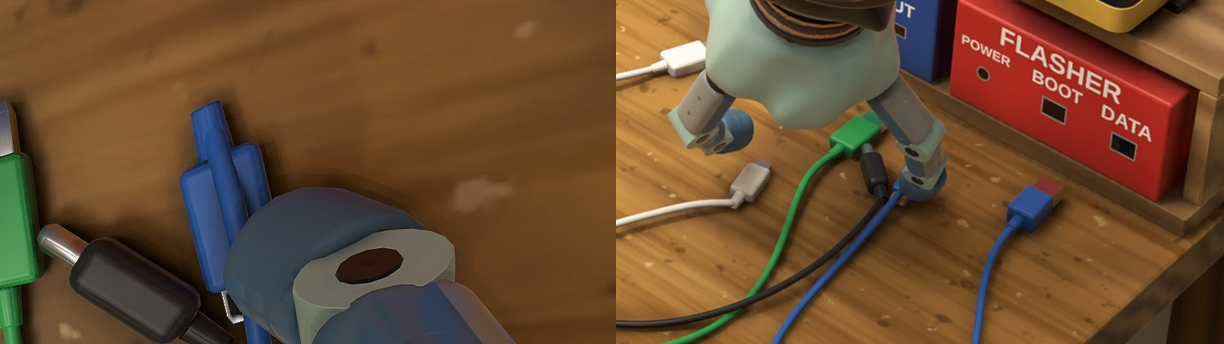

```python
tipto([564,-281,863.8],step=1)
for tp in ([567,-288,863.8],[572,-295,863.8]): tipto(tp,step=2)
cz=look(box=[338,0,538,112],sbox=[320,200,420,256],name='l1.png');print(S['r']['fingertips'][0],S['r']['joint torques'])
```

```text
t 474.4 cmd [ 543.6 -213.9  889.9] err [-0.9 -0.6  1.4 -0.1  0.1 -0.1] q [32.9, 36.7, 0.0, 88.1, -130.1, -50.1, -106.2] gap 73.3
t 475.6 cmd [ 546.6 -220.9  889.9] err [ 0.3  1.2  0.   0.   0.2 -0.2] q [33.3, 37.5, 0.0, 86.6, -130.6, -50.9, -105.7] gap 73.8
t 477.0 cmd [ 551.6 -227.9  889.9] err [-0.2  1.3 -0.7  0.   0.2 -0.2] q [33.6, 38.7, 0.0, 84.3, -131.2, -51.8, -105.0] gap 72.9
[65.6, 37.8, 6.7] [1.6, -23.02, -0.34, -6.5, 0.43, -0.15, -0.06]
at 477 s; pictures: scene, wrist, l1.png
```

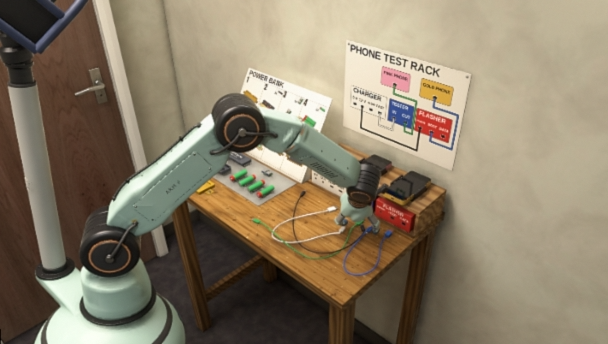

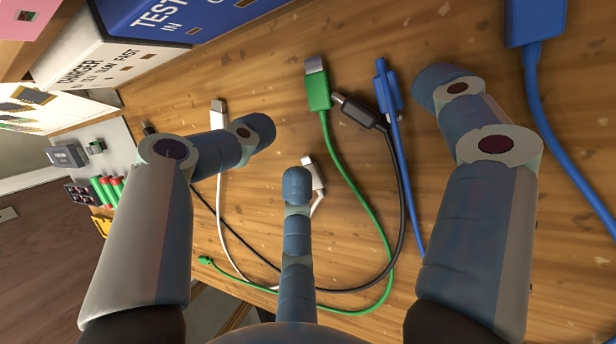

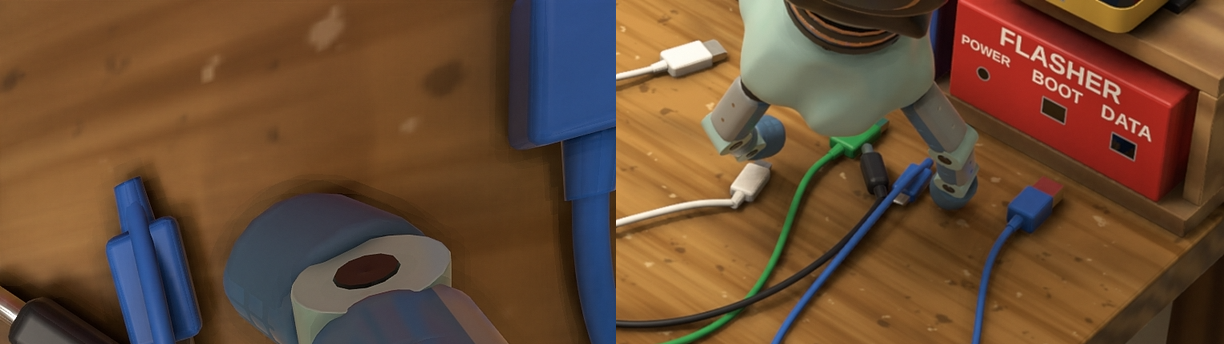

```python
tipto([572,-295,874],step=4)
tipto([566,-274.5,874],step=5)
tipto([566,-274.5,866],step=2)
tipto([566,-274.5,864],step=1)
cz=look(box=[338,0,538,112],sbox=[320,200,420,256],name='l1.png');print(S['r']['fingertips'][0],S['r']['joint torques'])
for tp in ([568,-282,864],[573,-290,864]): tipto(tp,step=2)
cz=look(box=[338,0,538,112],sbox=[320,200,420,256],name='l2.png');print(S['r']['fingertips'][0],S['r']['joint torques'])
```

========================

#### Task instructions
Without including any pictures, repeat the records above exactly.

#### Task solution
```python
tipto([564,-281,863.8],step=1)
for tp in ([567,-288,863.8],[572,-295,863.8]): tipto(tp,step=2)
cz=look(box=[338,0,538,112],sbox=[320,200,420,256],name='l1.png');print(S['r']['fingertips'][0],S['r']['joint torques'])
```

```text
t 474.4 cmd [ 543.6 -213.9  889.9] err [-0.9 -0.6  1.4 -0.1  0.1 -0.1] q [32.9, 36.7, 0.0, 88.1, -130.1, -50.1, -106.2] gap 73.3
t 475.6 cmd [ 546.6 -220.9  889.9] err [ 0.3  1.2  0.   0.   0.2 -0.2] q [33.3, 37.5, 0.0, 86.6, -130.6, -50.9, -105.7] gap 73.8
t 477.0 cmd [ 551.6 -227.9  889.9] err [-0.2  1.3 -0.7  0.   0.2 -0.2] q [33.6, 38.7, 0.0, 84.3, -131.2, -51.8, -105.0] gap 72.9
[65.6, 37.8, 6.7] [1.6, -23.02, -0.34, -6.5, 0.43, -0.15, -0.06]
at 477 s; pictures: scene, wrist, l1.png
```




```python
tipto([572,-295,874],step=4)
tipto([566,-274.5,874],step=5)
tipto([566,-274.5,866],step=2)
tipto([566,-274.5,864],step=1)
cz=look(box=[338,0,538,112],sbox=[320,200,420,256],name='l1.png');print(S['r']['fingertips'][0],S['r']['joint torques'])
for tp in ([568,-282,864],[573,-290,864]): tipto(tp,step=2)
cz=look(box=[338,0,538,112],sbox=[320,200,420,256],name='l2.png');print(S['r']['fingertips'][0],S['r']['joint torques'])
```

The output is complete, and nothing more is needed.